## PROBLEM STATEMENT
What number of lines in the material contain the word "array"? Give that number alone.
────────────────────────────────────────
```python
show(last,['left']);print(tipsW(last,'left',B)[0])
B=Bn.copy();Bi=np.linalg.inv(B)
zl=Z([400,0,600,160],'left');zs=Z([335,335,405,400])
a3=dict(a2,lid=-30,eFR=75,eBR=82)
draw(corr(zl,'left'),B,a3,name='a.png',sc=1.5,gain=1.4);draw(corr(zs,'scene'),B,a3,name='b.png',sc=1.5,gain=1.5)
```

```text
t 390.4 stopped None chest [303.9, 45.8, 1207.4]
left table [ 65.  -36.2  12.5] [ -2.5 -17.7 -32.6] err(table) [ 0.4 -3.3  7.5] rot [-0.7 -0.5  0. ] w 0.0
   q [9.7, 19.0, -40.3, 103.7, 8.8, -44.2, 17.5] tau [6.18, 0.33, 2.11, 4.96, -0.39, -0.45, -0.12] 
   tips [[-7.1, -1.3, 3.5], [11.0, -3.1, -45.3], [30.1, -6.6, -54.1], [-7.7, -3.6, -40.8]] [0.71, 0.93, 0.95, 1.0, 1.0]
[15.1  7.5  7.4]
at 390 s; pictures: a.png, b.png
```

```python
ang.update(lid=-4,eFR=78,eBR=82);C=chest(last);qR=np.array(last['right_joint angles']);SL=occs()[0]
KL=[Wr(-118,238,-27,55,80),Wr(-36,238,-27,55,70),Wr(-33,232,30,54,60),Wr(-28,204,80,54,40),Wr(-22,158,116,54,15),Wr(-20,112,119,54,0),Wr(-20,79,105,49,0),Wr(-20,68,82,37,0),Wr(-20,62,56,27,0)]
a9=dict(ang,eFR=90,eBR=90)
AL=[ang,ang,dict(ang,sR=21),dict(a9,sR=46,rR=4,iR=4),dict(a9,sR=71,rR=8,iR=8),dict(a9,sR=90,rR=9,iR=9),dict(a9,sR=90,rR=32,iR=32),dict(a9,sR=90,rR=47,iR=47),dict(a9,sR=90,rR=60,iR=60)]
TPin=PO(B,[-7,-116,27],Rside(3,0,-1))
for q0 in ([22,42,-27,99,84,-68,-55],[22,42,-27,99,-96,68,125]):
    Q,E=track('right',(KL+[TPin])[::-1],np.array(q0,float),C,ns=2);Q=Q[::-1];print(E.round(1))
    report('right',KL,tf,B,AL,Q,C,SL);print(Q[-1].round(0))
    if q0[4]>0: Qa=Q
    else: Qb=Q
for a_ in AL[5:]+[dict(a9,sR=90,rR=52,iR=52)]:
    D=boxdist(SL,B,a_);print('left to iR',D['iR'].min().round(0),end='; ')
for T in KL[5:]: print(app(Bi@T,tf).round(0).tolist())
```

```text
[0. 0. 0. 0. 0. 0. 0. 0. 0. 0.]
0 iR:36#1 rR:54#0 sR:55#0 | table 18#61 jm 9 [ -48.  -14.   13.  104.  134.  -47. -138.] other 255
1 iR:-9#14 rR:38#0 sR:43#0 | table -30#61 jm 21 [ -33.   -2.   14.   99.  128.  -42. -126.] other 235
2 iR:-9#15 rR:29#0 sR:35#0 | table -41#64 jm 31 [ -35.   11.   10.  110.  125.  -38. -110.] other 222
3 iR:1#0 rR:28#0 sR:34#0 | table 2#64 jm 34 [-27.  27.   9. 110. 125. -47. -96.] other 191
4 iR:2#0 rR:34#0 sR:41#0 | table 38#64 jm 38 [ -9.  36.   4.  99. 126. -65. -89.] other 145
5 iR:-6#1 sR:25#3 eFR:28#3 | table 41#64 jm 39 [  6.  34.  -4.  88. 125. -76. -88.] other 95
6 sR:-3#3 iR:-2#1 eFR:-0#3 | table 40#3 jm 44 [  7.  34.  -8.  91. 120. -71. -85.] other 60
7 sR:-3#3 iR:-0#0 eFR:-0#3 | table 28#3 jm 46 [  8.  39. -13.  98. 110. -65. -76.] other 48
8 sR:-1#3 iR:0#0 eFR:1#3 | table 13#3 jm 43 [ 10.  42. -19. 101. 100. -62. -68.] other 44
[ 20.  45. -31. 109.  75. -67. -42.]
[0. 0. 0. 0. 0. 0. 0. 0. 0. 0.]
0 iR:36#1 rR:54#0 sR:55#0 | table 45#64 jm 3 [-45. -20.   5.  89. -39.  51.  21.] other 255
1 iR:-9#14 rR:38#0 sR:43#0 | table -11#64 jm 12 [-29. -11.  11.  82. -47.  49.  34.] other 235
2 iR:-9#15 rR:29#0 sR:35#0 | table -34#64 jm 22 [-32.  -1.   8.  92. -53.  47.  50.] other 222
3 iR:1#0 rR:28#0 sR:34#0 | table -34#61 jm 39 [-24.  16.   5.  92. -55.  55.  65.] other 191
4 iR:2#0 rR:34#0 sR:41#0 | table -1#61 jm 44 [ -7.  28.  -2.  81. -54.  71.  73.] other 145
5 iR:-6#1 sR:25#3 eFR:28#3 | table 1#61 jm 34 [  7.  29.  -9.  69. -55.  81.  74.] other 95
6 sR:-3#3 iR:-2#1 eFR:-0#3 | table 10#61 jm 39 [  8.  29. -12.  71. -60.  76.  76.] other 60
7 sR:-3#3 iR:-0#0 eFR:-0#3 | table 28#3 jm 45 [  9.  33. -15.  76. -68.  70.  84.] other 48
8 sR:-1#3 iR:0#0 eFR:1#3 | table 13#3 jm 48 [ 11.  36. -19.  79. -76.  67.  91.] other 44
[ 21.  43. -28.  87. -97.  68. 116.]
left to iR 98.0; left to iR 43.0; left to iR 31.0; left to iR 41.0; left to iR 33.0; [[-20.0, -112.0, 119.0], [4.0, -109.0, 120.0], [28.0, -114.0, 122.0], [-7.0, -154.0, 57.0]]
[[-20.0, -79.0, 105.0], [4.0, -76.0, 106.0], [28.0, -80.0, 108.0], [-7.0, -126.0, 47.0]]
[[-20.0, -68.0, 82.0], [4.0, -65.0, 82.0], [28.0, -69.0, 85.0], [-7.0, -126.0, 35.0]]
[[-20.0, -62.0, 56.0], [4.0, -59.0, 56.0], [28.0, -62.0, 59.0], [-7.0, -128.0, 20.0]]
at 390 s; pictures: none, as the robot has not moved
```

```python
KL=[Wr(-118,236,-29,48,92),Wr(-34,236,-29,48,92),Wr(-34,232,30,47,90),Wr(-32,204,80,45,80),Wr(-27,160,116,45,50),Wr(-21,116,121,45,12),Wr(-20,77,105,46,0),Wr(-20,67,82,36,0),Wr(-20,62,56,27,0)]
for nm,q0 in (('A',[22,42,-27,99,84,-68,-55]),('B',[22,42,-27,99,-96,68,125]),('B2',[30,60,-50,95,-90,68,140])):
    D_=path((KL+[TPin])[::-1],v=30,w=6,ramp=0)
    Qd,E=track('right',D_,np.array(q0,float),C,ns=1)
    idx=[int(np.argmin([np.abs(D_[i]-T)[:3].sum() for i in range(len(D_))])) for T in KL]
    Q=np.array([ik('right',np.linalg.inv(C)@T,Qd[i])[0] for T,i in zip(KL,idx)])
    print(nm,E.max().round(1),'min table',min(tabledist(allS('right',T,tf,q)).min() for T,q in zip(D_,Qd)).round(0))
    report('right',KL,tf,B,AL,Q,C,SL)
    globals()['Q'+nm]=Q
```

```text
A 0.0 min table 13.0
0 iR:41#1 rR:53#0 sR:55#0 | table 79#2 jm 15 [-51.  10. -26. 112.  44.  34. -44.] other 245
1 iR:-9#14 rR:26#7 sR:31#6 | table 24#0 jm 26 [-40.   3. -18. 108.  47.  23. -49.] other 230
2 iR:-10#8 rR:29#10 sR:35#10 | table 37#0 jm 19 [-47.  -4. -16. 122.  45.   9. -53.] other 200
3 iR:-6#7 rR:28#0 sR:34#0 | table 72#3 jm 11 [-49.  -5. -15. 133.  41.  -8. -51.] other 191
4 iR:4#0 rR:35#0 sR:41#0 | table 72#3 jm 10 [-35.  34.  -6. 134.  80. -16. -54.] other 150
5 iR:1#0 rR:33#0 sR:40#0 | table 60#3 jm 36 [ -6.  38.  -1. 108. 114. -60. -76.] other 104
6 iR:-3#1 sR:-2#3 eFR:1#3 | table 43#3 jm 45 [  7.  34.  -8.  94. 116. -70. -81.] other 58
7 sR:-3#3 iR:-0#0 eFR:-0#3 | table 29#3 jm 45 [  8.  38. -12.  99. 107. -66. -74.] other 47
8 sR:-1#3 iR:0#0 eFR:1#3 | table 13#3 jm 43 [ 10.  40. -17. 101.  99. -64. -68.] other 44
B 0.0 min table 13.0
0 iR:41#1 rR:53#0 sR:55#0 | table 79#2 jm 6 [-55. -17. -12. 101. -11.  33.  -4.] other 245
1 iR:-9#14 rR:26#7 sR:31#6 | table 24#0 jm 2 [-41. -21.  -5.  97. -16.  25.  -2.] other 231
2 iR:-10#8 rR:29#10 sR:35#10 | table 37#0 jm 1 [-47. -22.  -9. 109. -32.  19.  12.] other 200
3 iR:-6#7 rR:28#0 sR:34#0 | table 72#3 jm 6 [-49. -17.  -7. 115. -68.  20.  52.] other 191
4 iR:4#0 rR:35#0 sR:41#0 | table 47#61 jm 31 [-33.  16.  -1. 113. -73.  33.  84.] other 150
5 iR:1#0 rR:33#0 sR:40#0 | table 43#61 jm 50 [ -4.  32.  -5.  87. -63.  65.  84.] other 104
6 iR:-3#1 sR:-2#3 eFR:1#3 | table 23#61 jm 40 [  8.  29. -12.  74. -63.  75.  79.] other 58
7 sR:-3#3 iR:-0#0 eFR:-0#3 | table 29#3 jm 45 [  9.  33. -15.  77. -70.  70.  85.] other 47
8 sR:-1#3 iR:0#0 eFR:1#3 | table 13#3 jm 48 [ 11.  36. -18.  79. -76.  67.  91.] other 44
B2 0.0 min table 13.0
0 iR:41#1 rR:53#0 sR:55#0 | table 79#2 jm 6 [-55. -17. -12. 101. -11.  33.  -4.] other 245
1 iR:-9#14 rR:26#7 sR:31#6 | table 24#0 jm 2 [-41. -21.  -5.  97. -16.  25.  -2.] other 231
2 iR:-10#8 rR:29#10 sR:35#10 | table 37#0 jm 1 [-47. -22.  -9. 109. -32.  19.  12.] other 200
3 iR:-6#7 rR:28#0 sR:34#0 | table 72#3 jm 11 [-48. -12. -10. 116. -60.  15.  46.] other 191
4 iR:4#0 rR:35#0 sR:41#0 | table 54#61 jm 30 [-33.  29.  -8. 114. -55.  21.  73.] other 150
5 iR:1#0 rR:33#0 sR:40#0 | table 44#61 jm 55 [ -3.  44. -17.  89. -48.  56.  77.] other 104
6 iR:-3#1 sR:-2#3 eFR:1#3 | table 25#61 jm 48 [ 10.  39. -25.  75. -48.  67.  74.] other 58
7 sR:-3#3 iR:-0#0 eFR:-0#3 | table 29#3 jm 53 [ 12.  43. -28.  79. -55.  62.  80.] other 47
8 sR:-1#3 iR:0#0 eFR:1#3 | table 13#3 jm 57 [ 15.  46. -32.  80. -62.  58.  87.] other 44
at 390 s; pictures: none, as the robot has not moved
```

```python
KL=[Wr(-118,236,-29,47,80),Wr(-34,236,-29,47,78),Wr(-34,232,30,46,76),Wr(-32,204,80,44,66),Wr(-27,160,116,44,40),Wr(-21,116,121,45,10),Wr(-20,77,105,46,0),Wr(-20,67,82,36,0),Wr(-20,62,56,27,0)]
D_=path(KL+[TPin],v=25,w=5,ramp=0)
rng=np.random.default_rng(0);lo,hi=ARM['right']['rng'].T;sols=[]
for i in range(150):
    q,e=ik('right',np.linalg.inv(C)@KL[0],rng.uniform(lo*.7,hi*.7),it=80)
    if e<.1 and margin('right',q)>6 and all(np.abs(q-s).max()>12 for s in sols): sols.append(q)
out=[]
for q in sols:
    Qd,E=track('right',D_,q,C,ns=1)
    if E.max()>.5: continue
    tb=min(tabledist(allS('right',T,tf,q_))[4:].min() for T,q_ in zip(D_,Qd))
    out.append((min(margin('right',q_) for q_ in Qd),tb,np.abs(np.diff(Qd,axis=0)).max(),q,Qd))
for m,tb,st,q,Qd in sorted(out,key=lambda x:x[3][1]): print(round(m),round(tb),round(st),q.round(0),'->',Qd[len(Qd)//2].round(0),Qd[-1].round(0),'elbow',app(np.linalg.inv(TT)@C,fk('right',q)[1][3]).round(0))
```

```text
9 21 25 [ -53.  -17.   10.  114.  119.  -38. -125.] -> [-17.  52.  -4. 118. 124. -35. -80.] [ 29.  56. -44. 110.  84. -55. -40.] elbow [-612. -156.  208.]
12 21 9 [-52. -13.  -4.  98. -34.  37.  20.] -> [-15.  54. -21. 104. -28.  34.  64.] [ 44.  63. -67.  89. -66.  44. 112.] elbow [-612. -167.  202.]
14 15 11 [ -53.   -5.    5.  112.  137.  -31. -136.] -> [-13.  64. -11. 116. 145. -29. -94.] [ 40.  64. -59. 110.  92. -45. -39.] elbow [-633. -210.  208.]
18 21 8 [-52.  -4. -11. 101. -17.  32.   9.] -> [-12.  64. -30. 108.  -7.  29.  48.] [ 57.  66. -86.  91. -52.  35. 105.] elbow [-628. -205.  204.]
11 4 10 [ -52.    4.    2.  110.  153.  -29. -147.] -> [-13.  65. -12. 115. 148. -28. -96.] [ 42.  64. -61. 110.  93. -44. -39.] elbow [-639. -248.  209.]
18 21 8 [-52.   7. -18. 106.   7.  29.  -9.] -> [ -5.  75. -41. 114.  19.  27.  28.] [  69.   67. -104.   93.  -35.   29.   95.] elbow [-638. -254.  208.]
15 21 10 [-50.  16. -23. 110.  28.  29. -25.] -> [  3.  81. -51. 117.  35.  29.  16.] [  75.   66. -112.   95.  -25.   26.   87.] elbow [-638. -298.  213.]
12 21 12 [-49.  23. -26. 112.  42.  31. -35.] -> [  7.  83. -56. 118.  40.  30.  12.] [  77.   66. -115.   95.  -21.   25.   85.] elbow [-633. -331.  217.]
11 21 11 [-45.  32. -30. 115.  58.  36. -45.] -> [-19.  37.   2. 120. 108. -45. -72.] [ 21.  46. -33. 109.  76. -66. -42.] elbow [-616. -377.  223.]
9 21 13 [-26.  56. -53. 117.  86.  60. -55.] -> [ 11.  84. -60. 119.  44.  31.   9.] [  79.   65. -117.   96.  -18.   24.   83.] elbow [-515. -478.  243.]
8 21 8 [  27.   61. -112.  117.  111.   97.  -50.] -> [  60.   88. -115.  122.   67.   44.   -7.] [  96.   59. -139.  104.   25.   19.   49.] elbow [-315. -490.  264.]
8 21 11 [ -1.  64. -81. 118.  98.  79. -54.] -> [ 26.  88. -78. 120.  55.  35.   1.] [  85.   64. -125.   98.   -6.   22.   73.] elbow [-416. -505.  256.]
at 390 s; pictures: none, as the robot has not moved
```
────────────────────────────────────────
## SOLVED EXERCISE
4